After discussing the composition of the OSI model and some of the key actors involved in transferring packets from one host to another, we can finally discuss the specific capabilities that allow communication between hosts.

The idea at the heart of the Internet is that two computers can talk to each other. Although it is rare to find two hosts directly connected to each other, understanding what happens if they are connected is crucial to understanding all the other things that happen when multiple hosts communicate through switches or routers.

Therefore, this article focuses on host-to-host communication and each of the individual steps involved in the process.

Host-to-host communication

Since there is no router in the figure, we know that all communication takes place on the same network — therefore, host A and host B are both configured with IP addresses belonging to the same network.

Each host has a unique IP address and MAC address. Since each host is also an L3 device, each host has an ARP table. Currently, their ARP table is empty.

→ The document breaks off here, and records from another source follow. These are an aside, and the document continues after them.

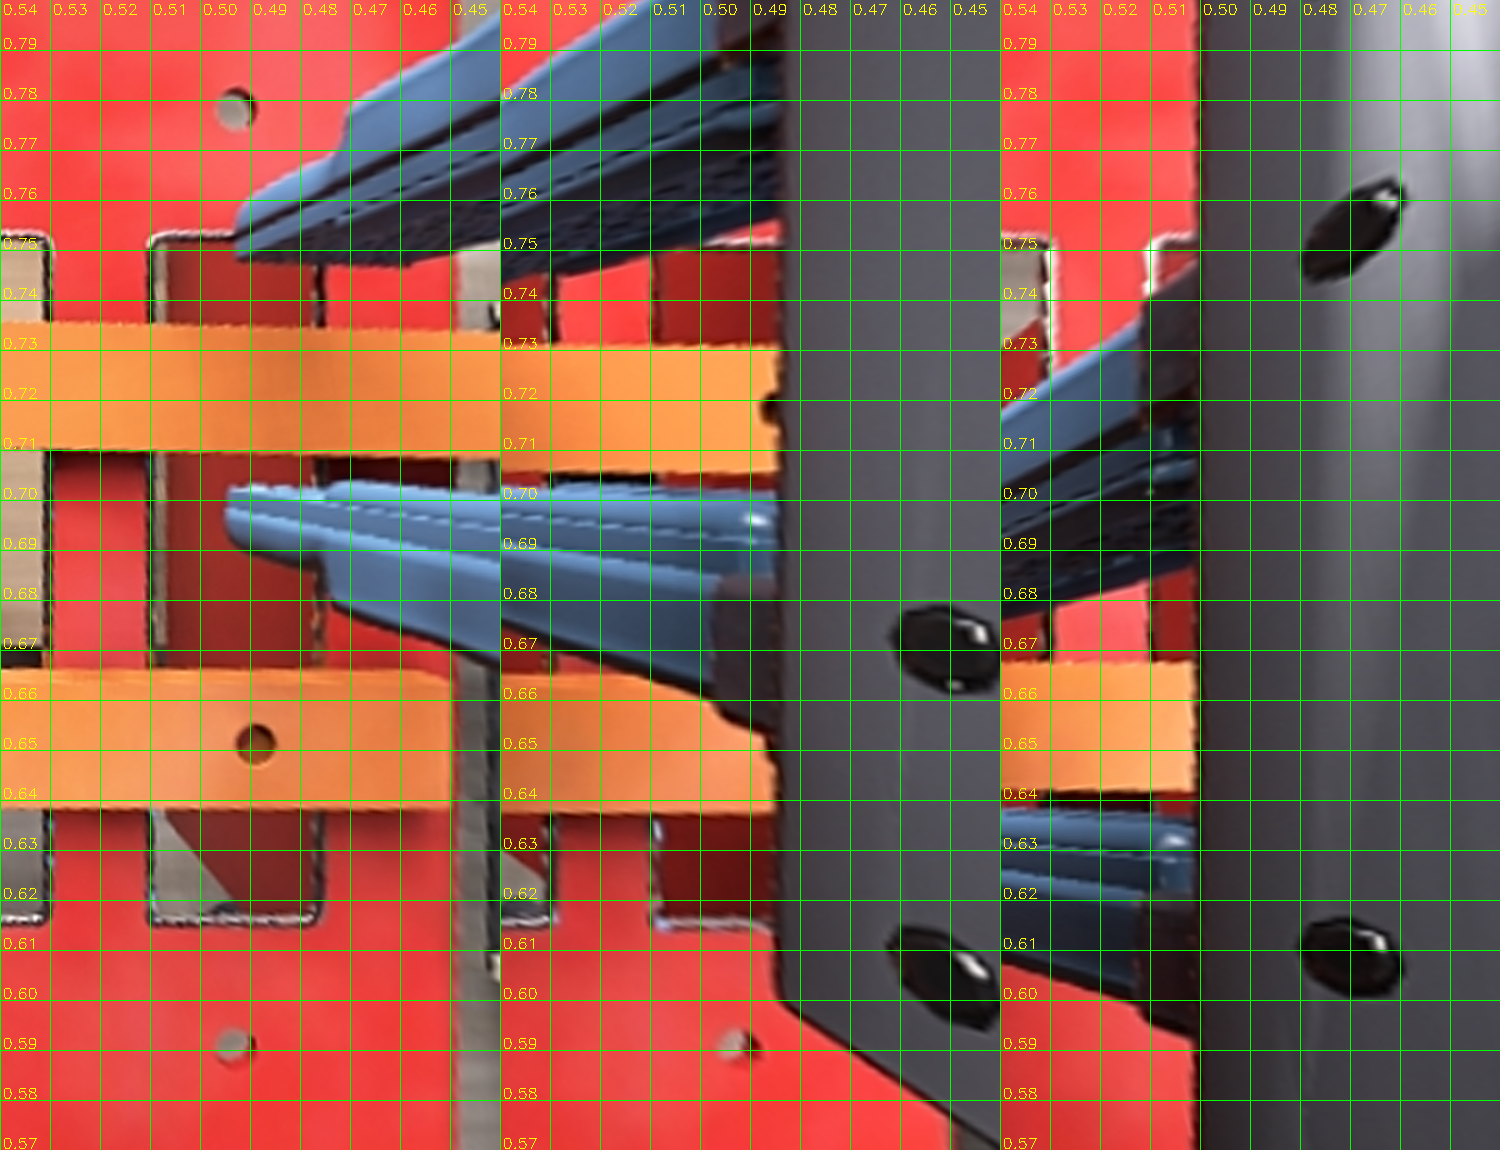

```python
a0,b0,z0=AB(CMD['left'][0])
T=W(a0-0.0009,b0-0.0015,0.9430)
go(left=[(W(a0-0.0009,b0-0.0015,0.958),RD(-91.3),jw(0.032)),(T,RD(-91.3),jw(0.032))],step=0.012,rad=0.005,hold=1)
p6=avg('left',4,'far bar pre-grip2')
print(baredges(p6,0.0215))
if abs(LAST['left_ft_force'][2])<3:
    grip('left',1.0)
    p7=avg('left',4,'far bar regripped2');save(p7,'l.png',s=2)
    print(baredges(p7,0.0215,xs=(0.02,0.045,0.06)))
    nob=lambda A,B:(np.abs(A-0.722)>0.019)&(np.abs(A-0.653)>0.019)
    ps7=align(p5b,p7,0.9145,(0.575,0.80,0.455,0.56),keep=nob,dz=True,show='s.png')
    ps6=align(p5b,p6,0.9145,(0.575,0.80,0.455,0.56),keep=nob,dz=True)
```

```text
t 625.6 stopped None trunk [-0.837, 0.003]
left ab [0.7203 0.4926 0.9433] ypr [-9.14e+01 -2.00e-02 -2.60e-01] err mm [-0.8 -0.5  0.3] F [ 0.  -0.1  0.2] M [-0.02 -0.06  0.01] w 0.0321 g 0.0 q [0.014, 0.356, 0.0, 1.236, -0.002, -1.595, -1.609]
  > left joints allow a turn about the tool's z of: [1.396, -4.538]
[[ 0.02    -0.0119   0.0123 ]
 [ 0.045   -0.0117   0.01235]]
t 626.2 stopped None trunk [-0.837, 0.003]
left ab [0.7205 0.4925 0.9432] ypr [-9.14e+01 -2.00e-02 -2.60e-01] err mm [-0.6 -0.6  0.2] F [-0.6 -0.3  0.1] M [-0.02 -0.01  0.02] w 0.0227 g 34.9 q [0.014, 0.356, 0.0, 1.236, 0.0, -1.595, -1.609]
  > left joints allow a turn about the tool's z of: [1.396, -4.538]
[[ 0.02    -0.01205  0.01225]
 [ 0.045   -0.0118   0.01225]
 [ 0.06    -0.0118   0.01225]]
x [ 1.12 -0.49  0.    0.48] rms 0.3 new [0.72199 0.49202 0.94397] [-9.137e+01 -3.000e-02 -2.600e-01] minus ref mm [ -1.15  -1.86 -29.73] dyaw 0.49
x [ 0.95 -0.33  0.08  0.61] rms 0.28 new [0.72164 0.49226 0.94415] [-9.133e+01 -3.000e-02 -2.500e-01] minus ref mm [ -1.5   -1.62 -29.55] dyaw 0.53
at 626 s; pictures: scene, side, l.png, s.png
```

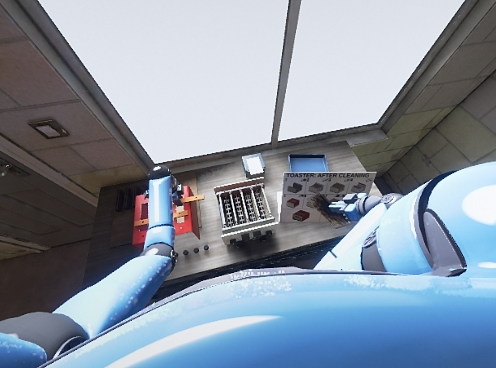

Host A first generates some data for host B. Host A knows that the final destination of this data will be IP address 10.10.10.20 (Host B). Host A also knows its own address (10.10.10.10) and is therefore able to create the L3 header with the desired source and destination IP addresses.

But as we learned earlier, packet delivery is L2’s job, so even though these hosts are directly connected to each other, L2 headers must be created.

The source MAC address of the L2 packet header is the MAC address of host A (aaA.aaa.aaaa). The destination MAC address of the L2 packet header should be the MAC address of Host B. However, Host A does not have Host B’s IP address in the ARP table. Therefore, Host B’s MAC address is not known.

Therefore, host A cannot create the correct L2 header to send the packet to host B’s NIC. Host A must initiate an ARP request to obtain the lost information:

An ARP request is a single packet that essentially asks: “If someone has IP 10.10.10.20, please send me your MAC address.”

Remember that host A does not know if host B exists at this point. In fact, Host A does not know that it is directly connected to Host B. Therefore, the problem is for everyone on the link. ARP requests are sent as broadcasts, and if other hosts are connected to the link, they will also receive ARP requests.

Also note that host A includes its own MAC address in the ARP request itself. This allows host B (if present) to easily reply the requested information directly to Host A.

Receiving ARP requests allows host B to learn something. That is, the IP address of host A is 10.10.10.10, and the related MAC address is aaA.aaa.aaaa. Notice that this entry has now been added to the ARP table for host B.

Host B can use this new information to respond directly to Host A. The ARP response is sent as A unicast message, directly addressed to host A. If there are other hosts on this link, they will not see the ARP response.

The ARP response will include the information requested by host A: IP address 10.10.10.20 is serviced by the NIC whose MAC address is bbbb.bbbb. BBBB. Host A will populate its ARP table with this information:

After populating host A’s ARP table, Host A can now successfully put the correct L2 header together and send the packet to host B.

When host B retrieves data, it will be able to respond effortlessly because it already has host A mapped in its ARP table.

conclusion

Also, it is rare to find two hosts directly connected to each other. But knowing what packets need to get from one host to another is key to understanding how a switch implements multi-host communication or a router implements multi-network communication. Both will be the subject of the next article in this series.

The key thing to note is that the host does not know whether it is connected to a switch or directly to another host. In both cases, the host will follow the process outlined above when attempting to communicate with another host.